Even if reconciliation fails, Republicans say, they will still be in a better negotiating position next year than this year because the party will control a few more Senate votes. But will they? The GOP will just have come off a difficult fight over tax reform. Twelve or 24 months from now, demands on the country’s electricity grid are likely to be higher than they are today, and the risk of blackouts will be higher than before. The lack of a robust transmission network will hinder the ability to build a massive new AI infrastructure, as some of Trump’s tech industry backers hope. But 12 or 24 months from now, too, Democrats — furious at Trump — are not going to be in a dealmaking mood, and Republicans have relatively few ways to bring them to the table.
In any case, savvy Republicans should have realized that it is important to get supply-side economic reforms done as early in a president’s four-year term as possible. Such changes take time to filter through the system and turn into real projects and real economic activity; passing the law as early as possible means that the president’s party can enjoy them and campaign on them.

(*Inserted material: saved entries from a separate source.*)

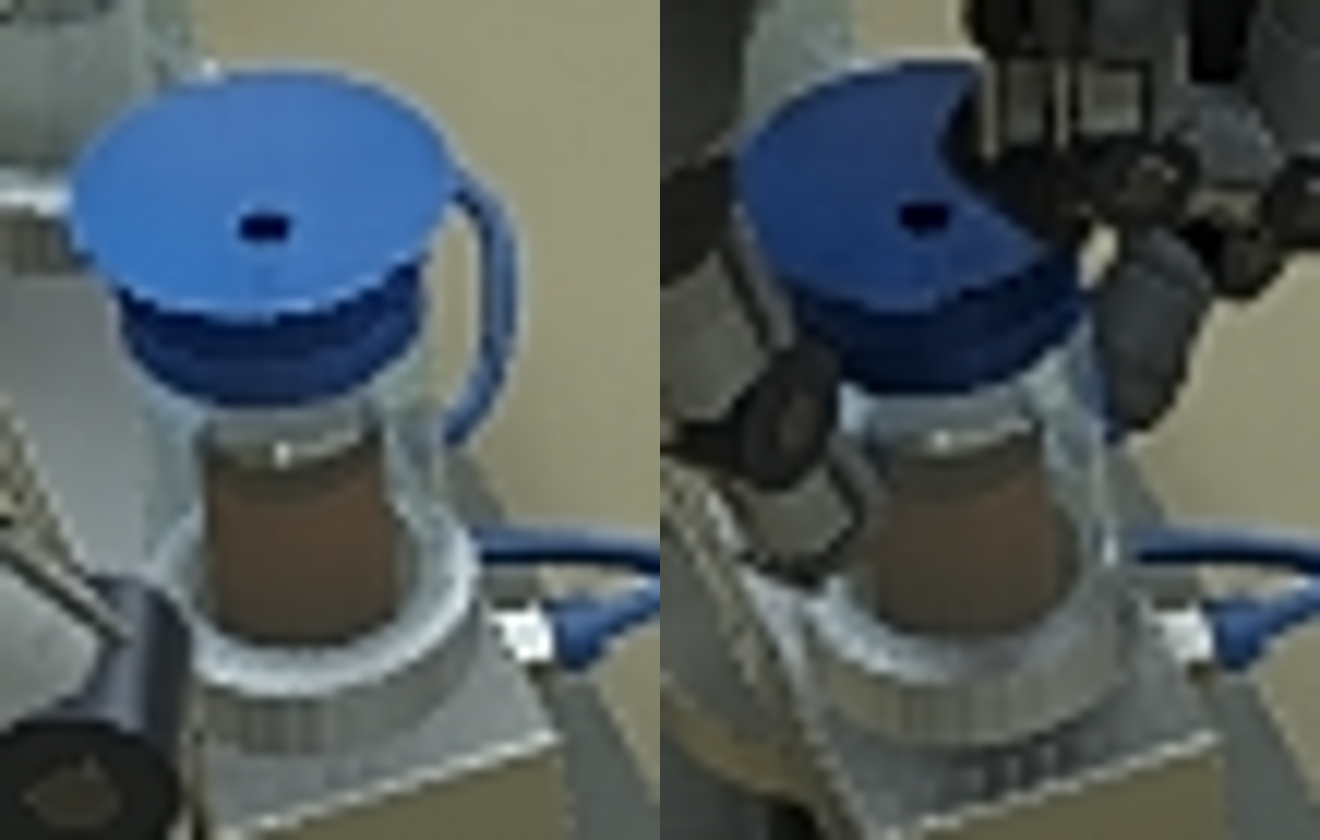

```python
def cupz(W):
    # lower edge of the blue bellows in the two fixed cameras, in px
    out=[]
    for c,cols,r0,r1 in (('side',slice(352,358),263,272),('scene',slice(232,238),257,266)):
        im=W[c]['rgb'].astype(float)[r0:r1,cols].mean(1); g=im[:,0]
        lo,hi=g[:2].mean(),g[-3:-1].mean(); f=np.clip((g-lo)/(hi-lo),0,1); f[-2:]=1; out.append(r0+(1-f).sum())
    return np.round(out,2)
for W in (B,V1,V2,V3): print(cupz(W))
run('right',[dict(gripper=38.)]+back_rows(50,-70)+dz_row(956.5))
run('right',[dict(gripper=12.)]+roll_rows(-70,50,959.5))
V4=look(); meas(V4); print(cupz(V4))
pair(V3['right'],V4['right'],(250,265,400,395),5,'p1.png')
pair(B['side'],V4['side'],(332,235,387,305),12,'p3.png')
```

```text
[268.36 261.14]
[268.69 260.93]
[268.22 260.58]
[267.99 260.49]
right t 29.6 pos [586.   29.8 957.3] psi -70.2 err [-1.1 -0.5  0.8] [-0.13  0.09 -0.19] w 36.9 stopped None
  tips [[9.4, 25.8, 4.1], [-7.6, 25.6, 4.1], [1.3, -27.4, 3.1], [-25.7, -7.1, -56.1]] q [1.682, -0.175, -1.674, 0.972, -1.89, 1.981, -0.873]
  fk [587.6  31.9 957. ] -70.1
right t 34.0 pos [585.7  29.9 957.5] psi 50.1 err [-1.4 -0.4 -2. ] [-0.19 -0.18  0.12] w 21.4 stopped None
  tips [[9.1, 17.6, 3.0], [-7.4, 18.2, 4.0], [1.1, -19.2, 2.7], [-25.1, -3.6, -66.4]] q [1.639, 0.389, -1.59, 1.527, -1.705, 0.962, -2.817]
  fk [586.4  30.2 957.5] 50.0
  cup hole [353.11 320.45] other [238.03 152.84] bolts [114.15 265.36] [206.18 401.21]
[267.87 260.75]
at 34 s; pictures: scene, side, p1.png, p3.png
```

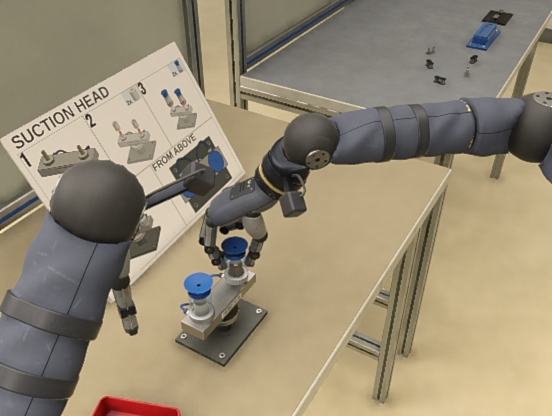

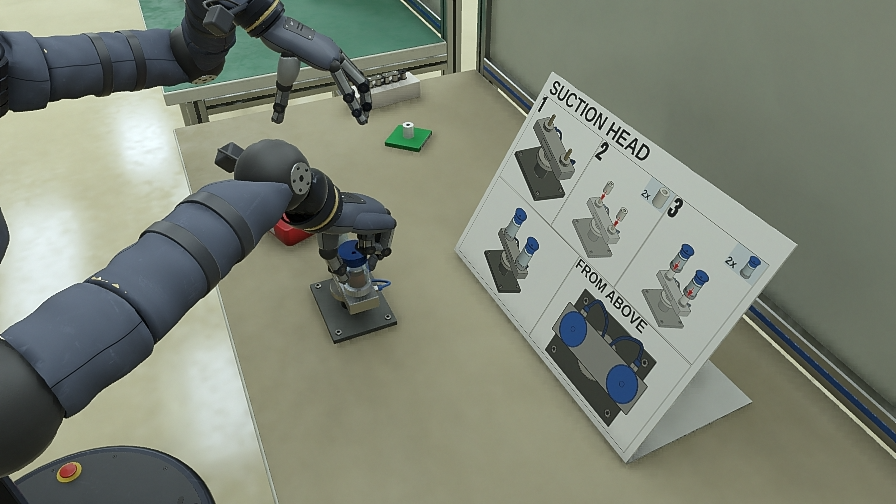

All of it starts to seem more and more familiar. When Manchin and Barrasso unveiled their compromise earlier this year, Democrats didn’t act quickly on it. They felt confident that the window for a deal wouldn’t close — and they looked forward to a potential trifecta, when they would be able to get even more done (and reject some of Manchin’s fossil fuel-friendly compromises).
Democrats, I think, wound up regretting the cavalier attitude that they brought to permitting reform before Trump’s win. But now the GOP is acting the same way: It is rejecting compromises, believing that it will be able to strike a better deal on permitting issues during its forthcoming trifecta. That was a mistake when Democrats did it. I think it will be a mistake for Republicans, too.